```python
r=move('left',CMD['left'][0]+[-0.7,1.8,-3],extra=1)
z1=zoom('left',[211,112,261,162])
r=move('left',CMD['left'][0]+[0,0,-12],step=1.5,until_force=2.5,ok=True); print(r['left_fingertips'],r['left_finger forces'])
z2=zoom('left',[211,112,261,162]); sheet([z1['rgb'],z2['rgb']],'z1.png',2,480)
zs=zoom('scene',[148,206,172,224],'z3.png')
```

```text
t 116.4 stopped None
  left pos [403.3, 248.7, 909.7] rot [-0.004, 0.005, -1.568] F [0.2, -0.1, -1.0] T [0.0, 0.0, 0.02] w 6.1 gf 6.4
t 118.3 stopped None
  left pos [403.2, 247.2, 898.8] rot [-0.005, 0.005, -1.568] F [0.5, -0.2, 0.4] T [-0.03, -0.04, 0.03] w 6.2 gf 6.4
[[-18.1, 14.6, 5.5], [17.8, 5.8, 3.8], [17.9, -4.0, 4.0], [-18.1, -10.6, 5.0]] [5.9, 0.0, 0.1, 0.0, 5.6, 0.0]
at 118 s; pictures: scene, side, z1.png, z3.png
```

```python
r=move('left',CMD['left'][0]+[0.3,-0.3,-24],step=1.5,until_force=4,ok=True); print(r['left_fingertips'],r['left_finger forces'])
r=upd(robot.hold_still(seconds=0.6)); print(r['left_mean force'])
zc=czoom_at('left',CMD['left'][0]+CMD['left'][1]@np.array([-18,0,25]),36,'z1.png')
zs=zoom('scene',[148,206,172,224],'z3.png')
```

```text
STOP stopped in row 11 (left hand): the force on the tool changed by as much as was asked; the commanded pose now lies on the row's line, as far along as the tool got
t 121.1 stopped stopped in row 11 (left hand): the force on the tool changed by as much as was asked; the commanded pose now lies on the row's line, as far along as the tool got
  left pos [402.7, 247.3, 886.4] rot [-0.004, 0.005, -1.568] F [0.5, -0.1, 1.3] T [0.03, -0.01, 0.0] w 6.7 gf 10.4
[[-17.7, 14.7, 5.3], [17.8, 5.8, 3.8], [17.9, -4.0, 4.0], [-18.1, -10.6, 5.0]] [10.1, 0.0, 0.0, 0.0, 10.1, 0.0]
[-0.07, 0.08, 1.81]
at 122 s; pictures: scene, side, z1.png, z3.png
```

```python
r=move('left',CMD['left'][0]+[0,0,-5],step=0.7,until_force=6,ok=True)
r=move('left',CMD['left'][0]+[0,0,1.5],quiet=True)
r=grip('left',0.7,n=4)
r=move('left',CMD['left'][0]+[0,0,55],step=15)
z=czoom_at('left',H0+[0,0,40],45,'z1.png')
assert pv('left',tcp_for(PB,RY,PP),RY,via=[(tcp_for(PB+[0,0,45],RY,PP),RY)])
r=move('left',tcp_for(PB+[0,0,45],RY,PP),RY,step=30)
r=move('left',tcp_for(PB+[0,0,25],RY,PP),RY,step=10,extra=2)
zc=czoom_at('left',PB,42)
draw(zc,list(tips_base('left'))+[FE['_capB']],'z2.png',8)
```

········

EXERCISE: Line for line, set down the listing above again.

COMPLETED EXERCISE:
```python
r=move('left',CMD['left'][0]+[-0.7,1.8,-3],extra=1)
z1=zoom('left',[211,112,261,162])
r=move('left',CMD['left'][0]+[0,0,-12],step=1.5,until_force=2.5,ok=True); print(r['left_fingertips'],r['left_finger forces'])
z2=zoom('left',[211,112,261,162]); sheet([z1['rgb'],z2['rgb']],'z1.png',2,480)
zs=zoom('scene',[148,206,172,224],'z3.png')
```

```text
t 116.4 stopped None
  left pos [403.3, 248.7, 909.7] rot [-0.004, 0.005, -1.568] F [0.2, -0.1, -1.0] T [0.0, 0.0, 0.02] w 6.1 gf 6.4
t 118.3 stopped None
  left pos [403.2, 247.2, 898.8] rot [-0.005, 0.005, -1.568] F [0.5, -0.2, 0.4] T [-0.03, -0.04, 0.03] w 6.2 gf 6.4
[[-18.1, 14.6, 5.5], [17.8, 5.8, 3.8], [17.9, -4.0, 4.0], [-18.1, -10.6, 5.0]] [5.9, 0.0, 0.1, 0.0, 5.6, 0.0]
at 118 s; pictures: scene, side, z1.png, z3.png
```

```python
r=move('left',CMD['left'][0]+[0.3,-0.3,-24],step=1.5,until_force=4,ok=True); print(r['left_fingertips'],r['left_finger forces'])
r=upd(robot.hold_still(seconds=0.6)); print(r['left_mean force'])
zc=czoom_at('left',CMD['left'][0]+CMD['left'][1]@np.array([-18,0,25]),36,'z1.png')
zs=zoom('scene',[148,206,172,224],'z3.png')
```

```text
STOP stopped in row 11 (left hand): the force on the tool changed by as much as was asked; the commanded pose now lies on the row's line, as far along as the tool got
t 121.1 stopped stopped in row 11 (left hand): the force on the tool changed by as much as was asked; the commanded pose now lies on the row's line, as far along as the tool got
  left pos [402.7, 247.3, 886.4] rot [-0.004, 0.005, -1.568] F [0.5, -0.1, 1.3] T [0.03, -0.01, 0.0] w 6.7 gf 10.4
[[-17.7, 14.7, 5.3], [17.8, 5.8, 3.8], [17.9, -4.0, 4.0], [-18.1, -10.6, 5.0]] [10.1, 0.0, 0.0, 0.0, 10.1, 0.0]
[-0.07, 0.08, 1.81]
at 122 s; pictures: scene, side, z1.png, z3.png
```

```python
r=move('left',CMD['left'][0]+[0,0,-5],step=0.7,until_force=6,ok=True)
r=move('left',CMD['left'][0]+[0,0,1.5],quiet=True)
r=grip('left',0.7,n=4)
r=move('left',CMD['left'][0]+[0,0,55],step=15)
z=czoom_at('left',H0+[0,0,40],45,'z1.png')
assert pv('left',tcp_for(PB,RY,PP),RY,via=[(tcp_for(PB+[0,0,45],RY,PP),RY)])
r=move('left',tcp_for(PB+[0,0,45],RY,PP),RY,step=30)
r=move('left',tcp_for(PB+[0,0,25],RY,PP),RY,step=10,extra=2)
zc=czoom_at('left',PB,42)
draw(zc,list(tips_base('left'))+[FE['_capB']],'z2.png',8)
```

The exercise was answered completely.